Why is Kilimanjaro such a popular mountain to climb? Firstly, all the major routes are non-technical treks. You don’t need any special climbing equipment other than suitable clothes and boots. No need for ropes or crampons. Kilimanjaro also has easily reached trails. There’s no two week walk to reach the mountain base before your begin your ascent. It’s a super-high mountain that can be climbed within a week or so. Very few mountains of such proportions offer this opportunity.
To have climbed to almost 6000m above sea level is an achievement on a grand scale. One that can re-define your life. You’ll need to draw on all of your inner resources to reach the summit. Climbing Kilimanjaro stretches your endurance on every level, physically, mentally and emotionally. Described by many climbers as a life-changing experience, you’ll test and build your inner strengths.
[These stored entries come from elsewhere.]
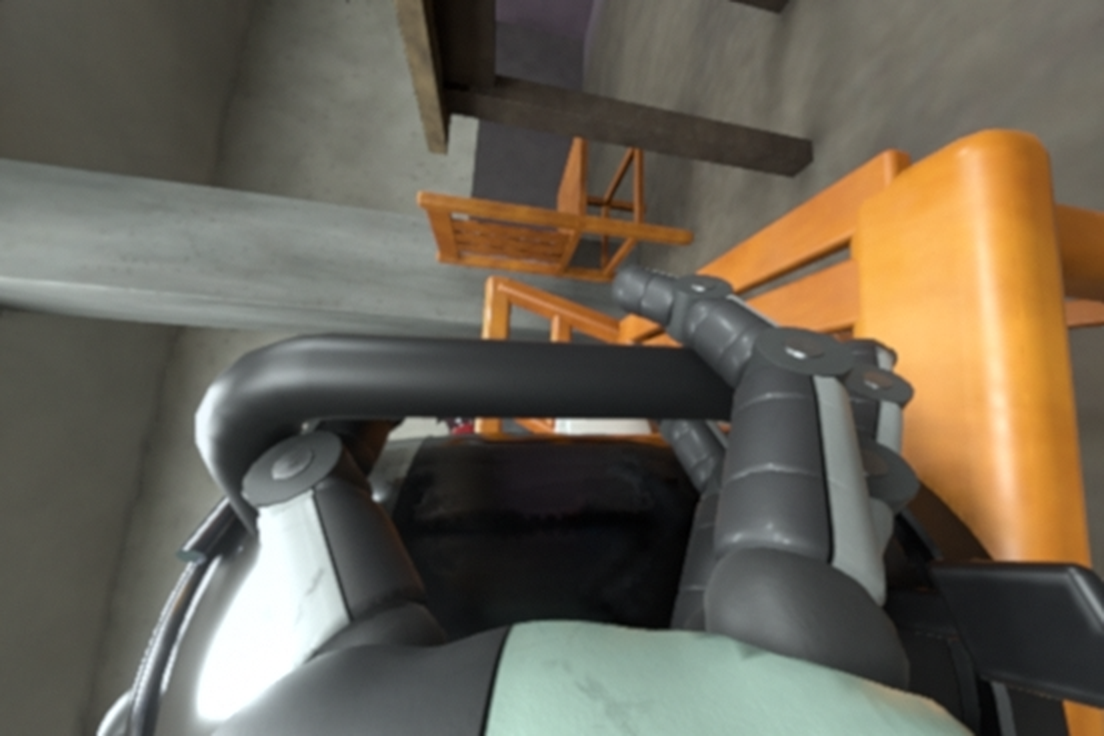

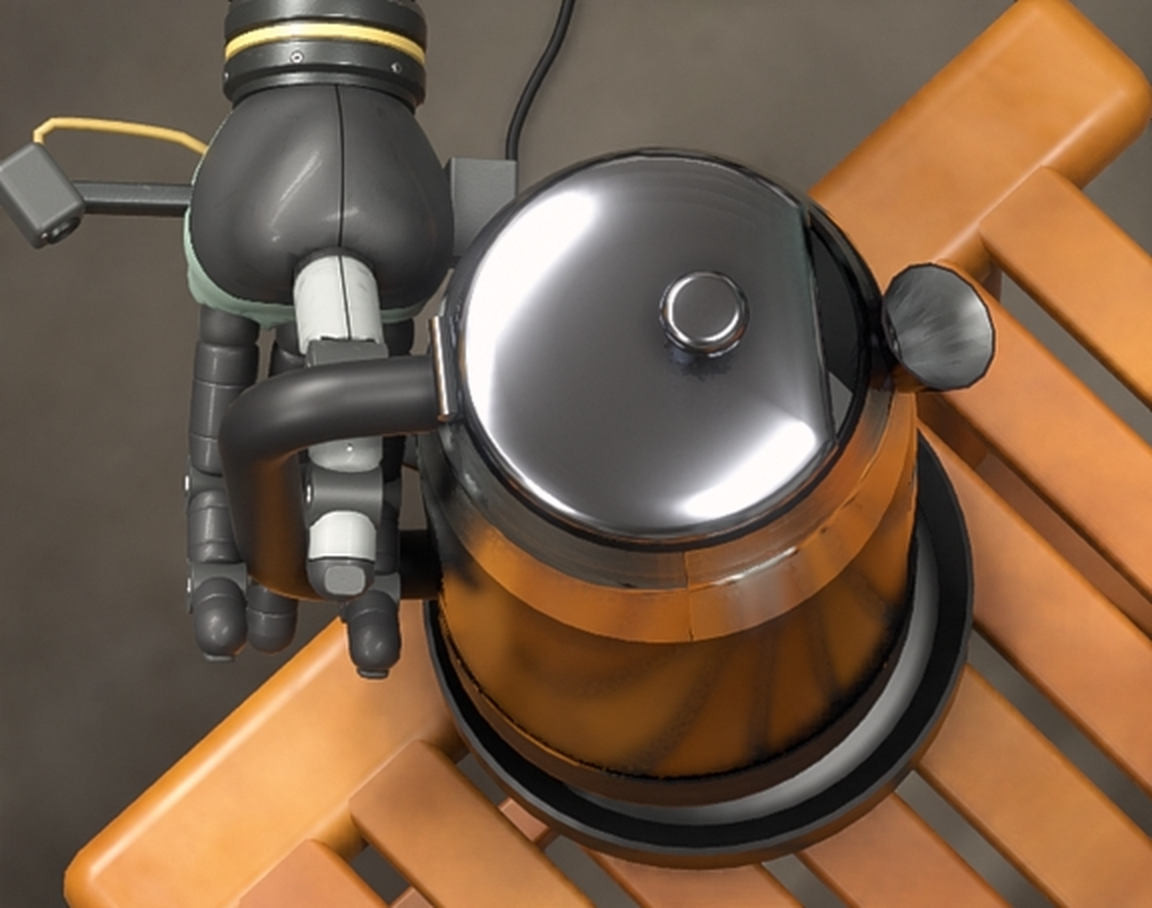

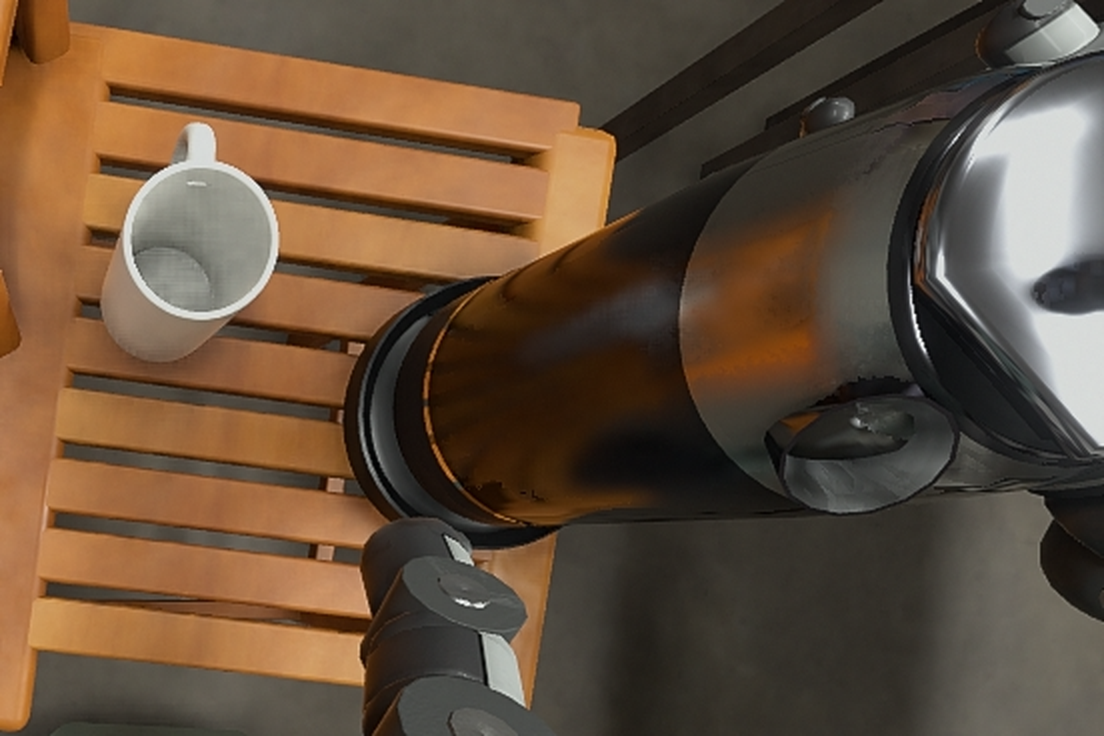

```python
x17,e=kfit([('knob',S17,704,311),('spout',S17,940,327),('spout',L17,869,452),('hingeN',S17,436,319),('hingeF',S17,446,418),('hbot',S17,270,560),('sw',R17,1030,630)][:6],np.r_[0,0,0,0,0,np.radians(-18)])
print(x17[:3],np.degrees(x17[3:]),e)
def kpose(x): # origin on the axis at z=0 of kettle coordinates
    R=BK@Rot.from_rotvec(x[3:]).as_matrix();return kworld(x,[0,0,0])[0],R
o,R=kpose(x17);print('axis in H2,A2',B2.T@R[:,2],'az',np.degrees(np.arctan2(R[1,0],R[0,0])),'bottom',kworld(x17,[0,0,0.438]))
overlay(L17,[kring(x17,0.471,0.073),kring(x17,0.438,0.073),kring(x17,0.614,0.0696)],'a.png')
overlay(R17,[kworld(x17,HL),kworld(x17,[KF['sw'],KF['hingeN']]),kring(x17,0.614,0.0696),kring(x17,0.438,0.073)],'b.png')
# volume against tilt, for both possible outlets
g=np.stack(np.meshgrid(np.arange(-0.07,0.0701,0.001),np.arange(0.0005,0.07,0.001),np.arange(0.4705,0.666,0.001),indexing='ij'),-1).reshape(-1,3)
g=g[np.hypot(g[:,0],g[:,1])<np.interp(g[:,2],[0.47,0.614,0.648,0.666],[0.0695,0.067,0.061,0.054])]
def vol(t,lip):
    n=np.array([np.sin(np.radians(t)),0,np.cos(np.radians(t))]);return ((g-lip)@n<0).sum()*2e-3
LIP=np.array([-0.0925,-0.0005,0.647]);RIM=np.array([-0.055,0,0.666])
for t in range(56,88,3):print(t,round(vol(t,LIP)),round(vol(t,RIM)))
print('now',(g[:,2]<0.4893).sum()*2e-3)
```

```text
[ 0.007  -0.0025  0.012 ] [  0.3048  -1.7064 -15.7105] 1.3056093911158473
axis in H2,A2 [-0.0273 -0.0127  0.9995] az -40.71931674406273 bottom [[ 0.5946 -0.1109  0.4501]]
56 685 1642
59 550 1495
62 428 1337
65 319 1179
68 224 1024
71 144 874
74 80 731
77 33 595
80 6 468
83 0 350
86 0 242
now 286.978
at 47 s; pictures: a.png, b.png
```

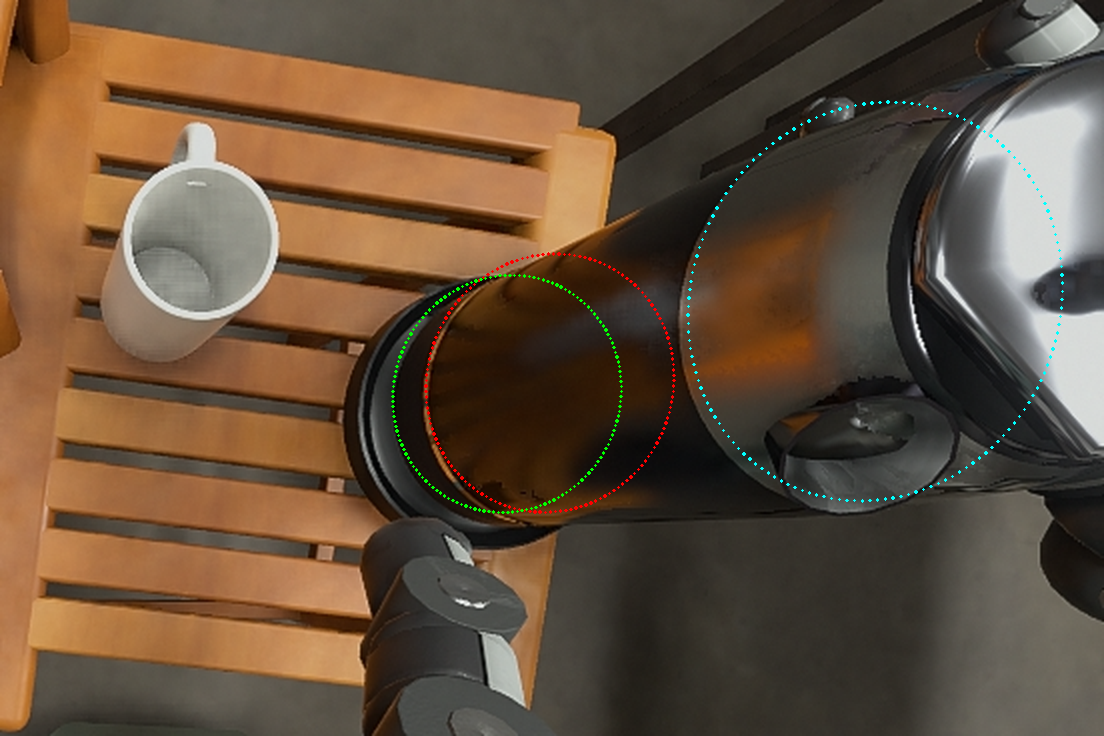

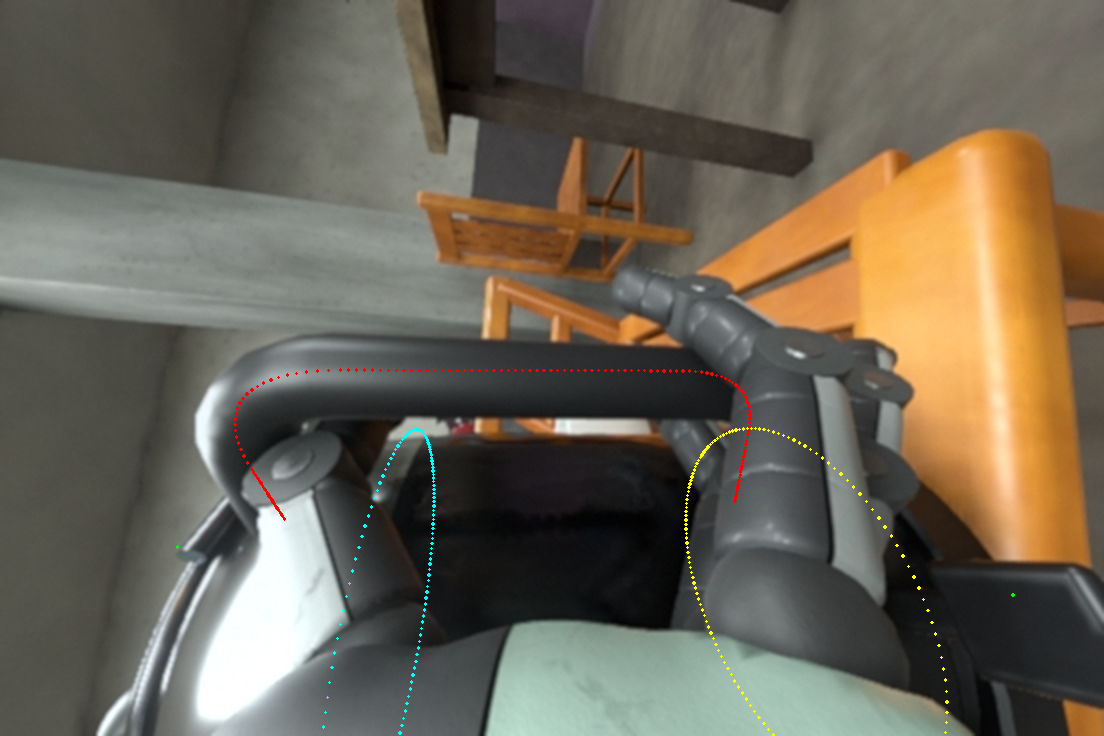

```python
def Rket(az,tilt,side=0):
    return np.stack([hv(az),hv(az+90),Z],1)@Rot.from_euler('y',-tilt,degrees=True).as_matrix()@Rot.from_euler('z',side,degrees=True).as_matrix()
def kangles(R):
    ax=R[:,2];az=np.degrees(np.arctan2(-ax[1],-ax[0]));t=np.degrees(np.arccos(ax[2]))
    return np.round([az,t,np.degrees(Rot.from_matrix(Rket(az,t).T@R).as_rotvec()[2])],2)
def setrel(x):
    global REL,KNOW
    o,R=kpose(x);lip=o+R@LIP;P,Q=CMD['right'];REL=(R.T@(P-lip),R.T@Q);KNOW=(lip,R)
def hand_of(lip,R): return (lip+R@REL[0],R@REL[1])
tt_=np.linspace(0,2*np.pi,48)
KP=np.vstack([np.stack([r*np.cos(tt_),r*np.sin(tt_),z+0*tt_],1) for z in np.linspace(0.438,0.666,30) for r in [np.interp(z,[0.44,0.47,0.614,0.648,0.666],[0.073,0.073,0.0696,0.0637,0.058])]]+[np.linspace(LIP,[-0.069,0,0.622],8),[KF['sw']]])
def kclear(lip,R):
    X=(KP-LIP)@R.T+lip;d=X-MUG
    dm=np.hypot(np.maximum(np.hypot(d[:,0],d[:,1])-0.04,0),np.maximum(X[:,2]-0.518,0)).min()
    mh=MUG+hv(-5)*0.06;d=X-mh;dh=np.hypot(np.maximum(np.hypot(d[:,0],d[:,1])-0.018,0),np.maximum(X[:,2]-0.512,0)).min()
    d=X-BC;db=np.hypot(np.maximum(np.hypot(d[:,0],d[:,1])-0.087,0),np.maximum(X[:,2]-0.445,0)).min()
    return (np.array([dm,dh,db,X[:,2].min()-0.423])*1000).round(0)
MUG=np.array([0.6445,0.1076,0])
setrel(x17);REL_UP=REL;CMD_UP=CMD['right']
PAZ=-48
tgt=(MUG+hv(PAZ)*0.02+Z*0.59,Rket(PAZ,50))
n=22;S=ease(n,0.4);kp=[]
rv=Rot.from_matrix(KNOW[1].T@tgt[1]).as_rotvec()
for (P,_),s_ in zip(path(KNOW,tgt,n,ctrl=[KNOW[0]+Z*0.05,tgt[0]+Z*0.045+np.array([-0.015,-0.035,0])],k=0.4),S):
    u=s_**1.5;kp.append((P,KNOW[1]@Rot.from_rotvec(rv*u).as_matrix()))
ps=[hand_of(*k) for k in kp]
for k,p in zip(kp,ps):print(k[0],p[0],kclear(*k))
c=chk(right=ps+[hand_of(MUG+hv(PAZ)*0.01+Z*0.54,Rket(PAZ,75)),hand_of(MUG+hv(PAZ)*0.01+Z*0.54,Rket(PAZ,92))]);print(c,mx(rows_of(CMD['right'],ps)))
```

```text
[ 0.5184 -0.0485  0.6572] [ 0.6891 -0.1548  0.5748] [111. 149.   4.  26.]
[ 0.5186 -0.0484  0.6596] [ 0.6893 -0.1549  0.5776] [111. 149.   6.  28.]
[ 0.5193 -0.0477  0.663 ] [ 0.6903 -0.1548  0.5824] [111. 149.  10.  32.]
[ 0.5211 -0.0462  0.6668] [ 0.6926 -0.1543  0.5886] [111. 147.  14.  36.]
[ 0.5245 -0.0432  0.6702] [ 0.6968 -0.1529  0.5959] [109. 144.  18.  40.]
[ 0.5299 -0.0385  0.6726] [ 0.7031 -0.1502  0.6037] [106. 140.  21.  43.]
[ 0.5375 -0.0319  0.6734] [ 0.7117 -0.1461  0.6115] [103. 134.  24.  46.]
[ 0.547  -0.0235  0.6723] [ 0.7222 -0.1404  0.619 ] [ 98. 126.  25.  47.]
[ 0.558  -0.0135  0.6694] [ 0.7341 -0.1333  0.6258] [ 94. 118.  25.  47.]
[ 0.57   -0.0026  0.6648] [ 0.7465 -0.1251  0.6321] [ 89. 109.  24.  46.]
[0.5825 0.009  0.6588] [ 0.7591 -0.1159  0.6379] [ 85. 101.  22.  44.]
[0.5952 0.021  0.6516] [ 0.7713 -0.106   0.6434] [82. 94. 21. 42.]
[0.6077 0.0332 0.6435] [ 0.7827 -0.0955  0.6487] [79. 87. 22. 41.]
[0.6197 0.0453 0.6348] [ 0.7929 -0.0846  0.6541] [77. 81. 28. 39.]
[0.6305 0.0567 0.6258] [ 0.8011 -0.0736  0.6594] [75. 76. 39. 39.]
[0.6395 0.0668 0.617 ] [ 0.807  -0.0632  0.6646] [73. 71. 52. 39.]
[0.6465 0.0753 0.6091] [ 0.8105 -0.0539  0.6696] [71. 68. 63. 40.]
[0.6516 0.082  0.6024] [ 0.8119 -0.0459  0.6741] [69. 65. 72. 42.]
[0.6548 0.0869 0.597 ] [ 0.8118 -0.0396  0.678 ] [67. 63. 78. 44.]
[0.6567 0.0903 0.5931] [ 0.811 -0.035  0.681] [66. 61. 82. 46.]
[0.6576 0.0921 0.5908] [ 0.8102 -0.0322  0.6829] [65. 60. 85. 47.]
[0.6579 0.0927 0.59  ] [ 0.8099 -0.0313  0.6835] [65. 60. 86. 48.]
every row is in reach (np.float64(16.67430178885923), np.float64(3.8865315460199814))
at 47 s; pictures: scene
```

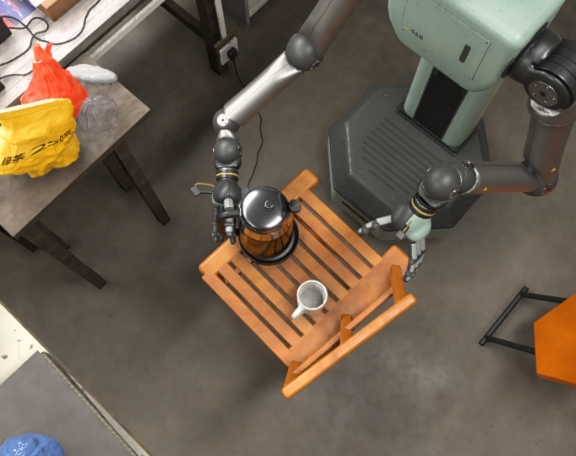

Sharing the Kilimanjaro experience with others frequently creates and cements life-long friendships. Along the journey you’ll support each other through the tough times and learn to laugh in the face of adversity.
Over the last few years it’s become an increasingly popular way to raise money for charity. There are many companies who arrange charity climbs. Of course, you can climb and raise money for your favourite charity independently. If your goal is fundraising let us know on booking and we’ll spread the news through our social media links.
Who can climb
Lots of people can climb. Currently over 40,000 people a year attempt the summit challenge.
Climbers must be over 10 years old but there is no upper age limit. The current record holder for the oldest to reach Uhuru peak is an impressive 86 years.
You must be reasonably fit. Your climb experience will much more enjoyable if you have properly prepared yourself. You don’t need to be at athlete level, it’s about endurance not speed. As long as you can do multiple days walking of at least 6 hours per day you should meet the basic fitness levels needed. You can read more about fitness and preparation here.
How to climb
It is not possible to climb Kilimanjaro on your own. You must be accompanied by a Kilimanjaro National Park (KINAPA) registered guide for any walks or climbs within the National Park. Only TALA (Tourist Agents Licensing Authority) licenced operators can buy the permits that are required for entry to the Park. There are some climb companies that ‘sub-contract’ the permit buying to get around being fully licenced.
When to climb
There are two main climbing seasons, Mid June to late October and mid December to mid March. You can climb at other times of the year but you’re more likely to have inclement weather, especially in the April and May rainy season. Over recent years ,however, the rains have been less likely to follow the typical patterns and you might have a climb in mid November with no rain at all.
June and July are the coldest months, but the weather is often more stable with a greater chance of days with clear skies and fabulous views of Kibo.
August and September tend to be very busy. Mid December, January and February are warmer but usually wetter. With a peak in climbers on the mountain over Christmas and New Year.
Mountain weather is inherently unpredictable so you must always be prepared for the worst possible conditions and hope for the best.